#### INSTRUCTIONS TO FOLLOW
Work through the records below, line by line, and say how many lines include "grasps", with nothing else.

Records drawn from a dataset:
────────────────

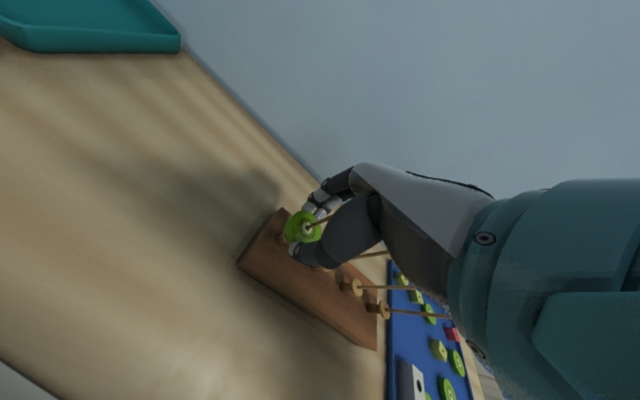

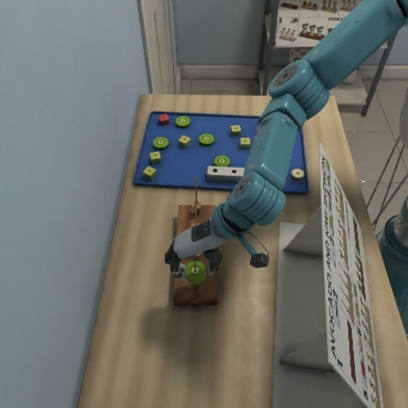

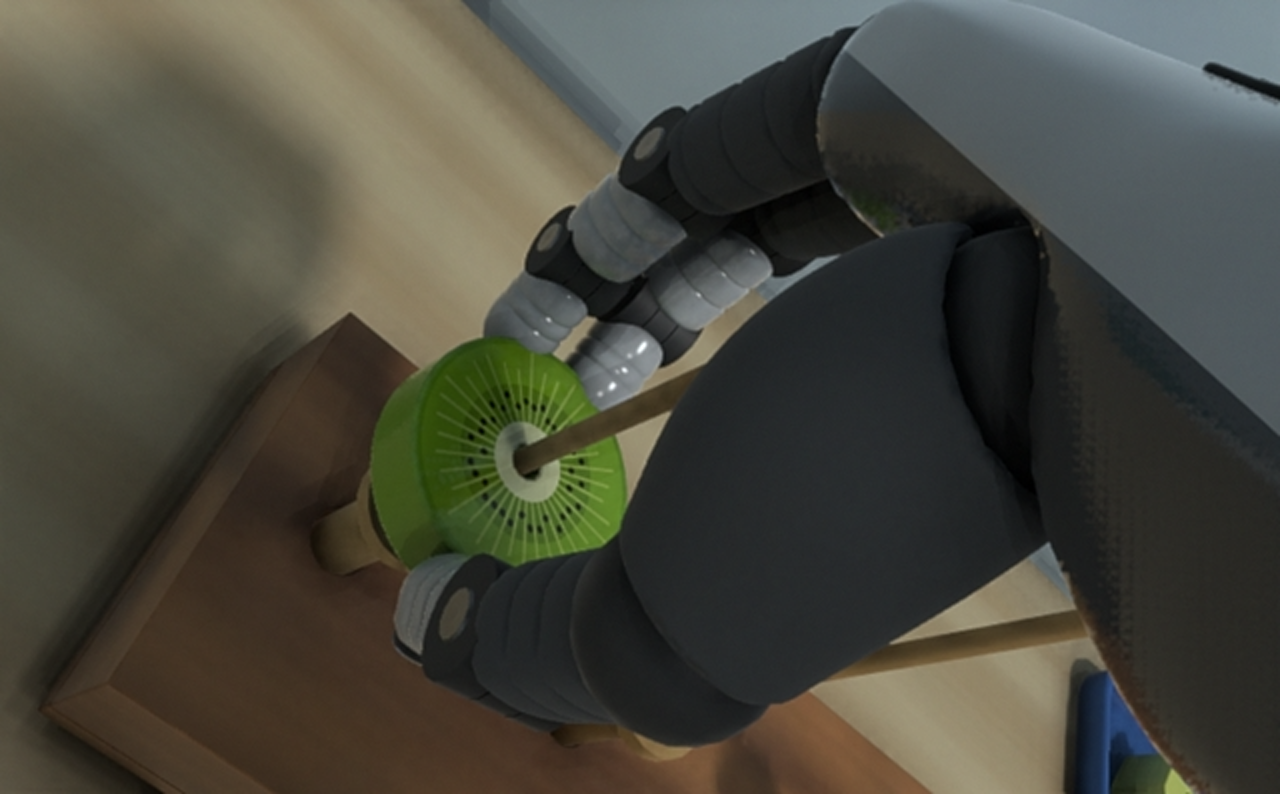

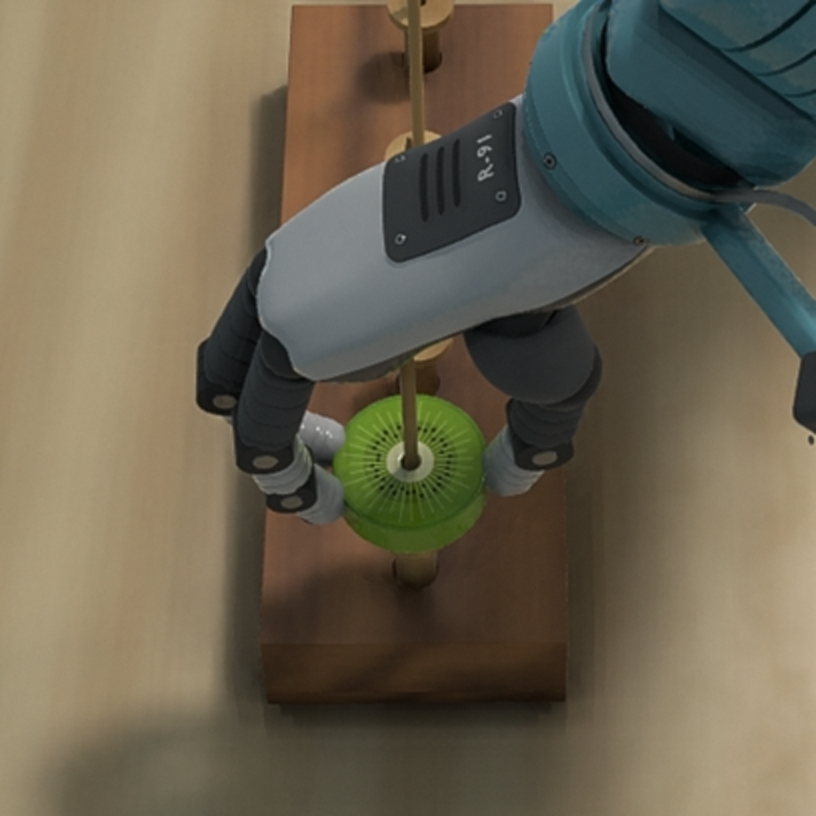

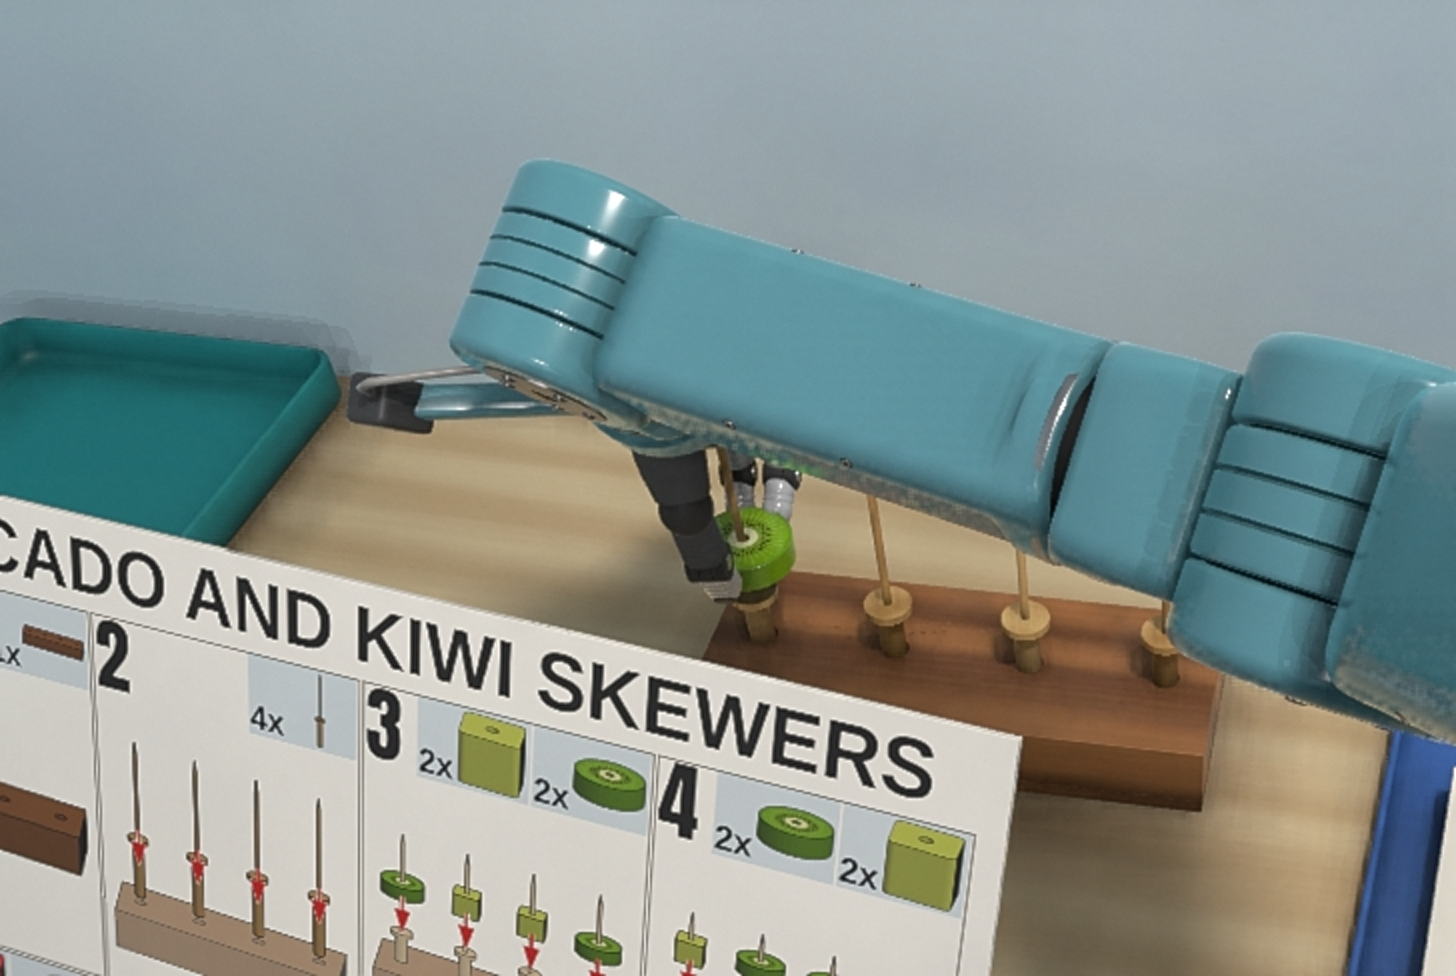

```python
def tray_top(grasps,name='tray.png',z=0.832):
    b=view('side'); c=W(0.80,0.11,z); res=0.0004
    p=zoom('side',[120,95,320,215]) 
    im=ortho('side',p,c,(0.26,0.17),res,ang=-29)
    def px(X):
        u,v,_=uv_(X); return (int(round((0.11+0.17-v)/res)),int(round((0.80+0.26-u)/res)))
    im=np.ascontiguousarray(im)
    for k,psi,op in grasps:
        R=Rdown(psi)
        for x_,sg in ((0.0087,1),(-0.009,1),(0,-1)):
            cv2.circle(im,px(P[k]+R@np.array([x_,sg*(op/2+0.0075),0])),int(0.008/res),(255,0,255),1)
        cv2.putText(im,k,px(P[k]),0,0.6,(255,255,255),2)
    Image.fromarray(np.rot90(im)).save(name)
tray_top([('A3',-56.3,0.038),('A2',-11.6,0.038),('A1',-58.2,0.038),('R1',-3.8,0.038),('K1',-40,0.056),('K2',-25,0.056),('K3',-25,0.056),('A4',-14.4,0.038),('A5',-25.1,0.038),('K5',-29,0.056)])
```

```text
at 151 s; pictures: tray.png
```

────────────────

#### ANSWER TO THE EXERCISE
2